Sunday, April 3, 2011

Diário da Madeira 66

Saber o que faz com que uns escritores sejam esquecidos é provavelmente tão difícil como perceber o que faz com que outros sejam lembrados. Só que deste últimos os leitores recordam os seus nomes, enquanto que dos primeiros, por defeito, pouco sobra do seu trajecto literário, da sua obra, da sua prova de vida. Mais do que uma mesa-redonda, a quarta sessão do Festival Literário da Madeira, que contou com a participação de Afonso Cruz, Eduardo Pitta, Violante Saramago e Antonio Scurati, com moderação de Francesco Valentini, foi um autêntico guia de leitura. Uma fuga à padronização do gosto ou às limitações do cânone.
Para levar adiante esta missão, Eduardo Pitta propôs um interessante exercício: ver que escritores eram conhecidos antes do 25 de Abril de 1974 e depois fazer a comparação com o pós-Revoluão. "A percepção pública não coincide com a história literária", afirmou. "Dizia Jorge de em 1969: 'esquece-se com demasiada facilidade que o facto de um poeta se sobreviver (silenciado, ou não reafirmando o que antes realizara) o não exclui da história literária'. Se substituirmos poeta por autor, o juízo é exemplar." Dado o mote, o autor de Aula de Poesia e Desobediência passou aos exemplos: "Nesses anos terminais da ditadura os grandes nomes tinham um estatuto correlato. Torga e Sophia eram estátuas vivas. O'Neill fez o retrato do país num punhado de versos: Não tu não mereces esta cidade não mereces/ esta roda de náusea em que giramos/ até à idiotia/ esta pequena morte/ e o seu minucioso e porco ritual/ esta nossa razão absurda de ser. Sena estava do outro lado do mundo. Namora, best-seller infalível, era o mais traduzido de todos. Natália e David animavam os salões. Régio, que já então tinha os estruturalistas às canelas, começava lentamente a sair de cena. Almeida Faria tinha 19 anos quando inventou o nouveau roman português. Eugénio era o 'poeta do Porto'. Menos incesados, José Gomes Ferreira, Carlos de Oliveira, Urbano Tavares Rodrigues e Vergílio Ferreira davam respeitabilidade à classe." Apresentada a lista, deixou a pergunta: "Quantos sobreviveram?".
Falar de esquecidos, como se viu, é reconstituir um passado que nem sempre teve oportunidade de se afirmar como futuro. Mas os escritores presentes assumiram-se como arqueólogos das leituras perdidas e continuaram a apresentar exemplos de autores que não deixaram de ler, mesmo quando não foram traduzidos para português - outra forma de esquecimento, como lembrou António Fournier.

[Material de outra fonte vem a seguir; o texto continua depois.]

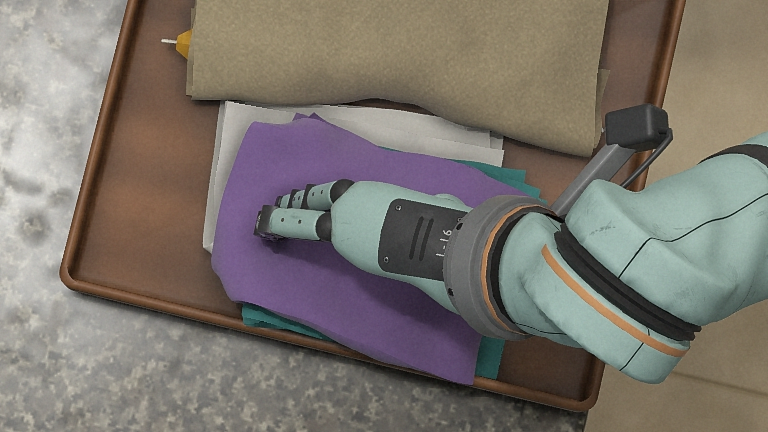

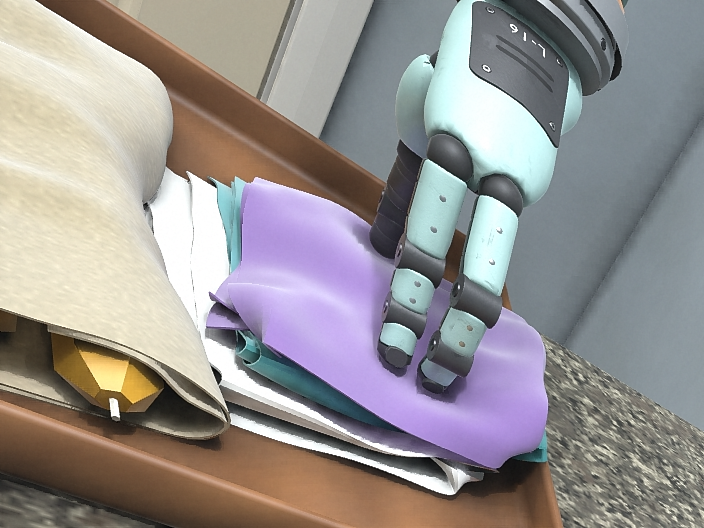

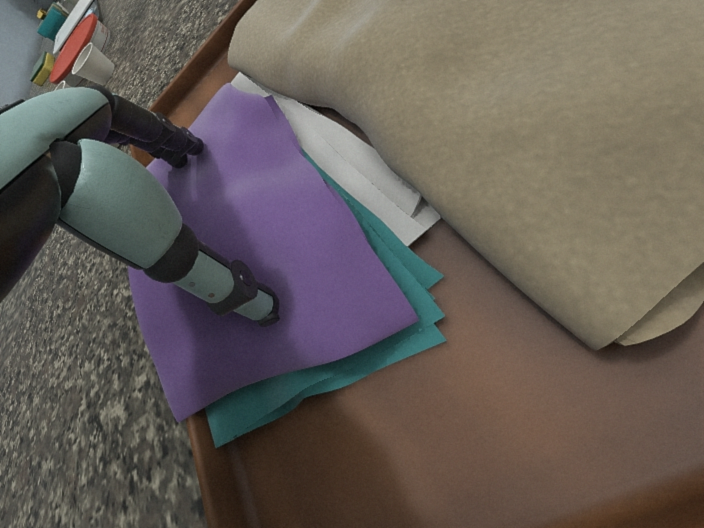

Afonso Cruz falou Plotino e Platão, Gorki e Papini, Kazantzakis e Ireneu, entre muitos outros. E mostrando alguns livros, glosou em particular a continuação da Odisseia que Kazantzakis, mostrando que a literatura é uma viagem que nunca acaba. Começa antes da escrita e prolonga-se pelo mar adentro. Já Violante Saramago centrou a sua atenção em Aquilino Ribeiro. Traçando o seu percurso de de vida, citou três obras em particular: Quando os lobos uivam, Andam faunos pelos bosques e Volfrâmio.
Com a sua experiência de divulgador da Literatura Portuguesa em Itália, António Fournier escolheu três autores madeirenses que também não gozam do privilégio da lembrança: Edmundo Bettencourt, Albino de Menezes e António Aragão. E acrescentou a estes nomes muitas histórias insulares que mostram como cada esquecimento encerram uma surpresa: que o Funchal tinha um velho comboio e que foi a única cidade portuguesa a ser atacada na Primeira Guerra Mundial, que um madeirense é um dos actores da adaptação cinematográfica que John Huston fez do clássico de Herman Melville, estando precisamente dentro da Moby Dick, ou ainda que muitas foram que John Dos Passos proporcionou a William Carlos Williams na ilha.
As estes esquecimento, o italiano Antonio Scurati propôs outro: quando a ficção pode fazer esquecer o que se está a passar actualmente no seu país. Porque, como lembrou Violante Saramago, "podemos não ser partidários, mas somos sempre políticos". Com ou sem visibilidade.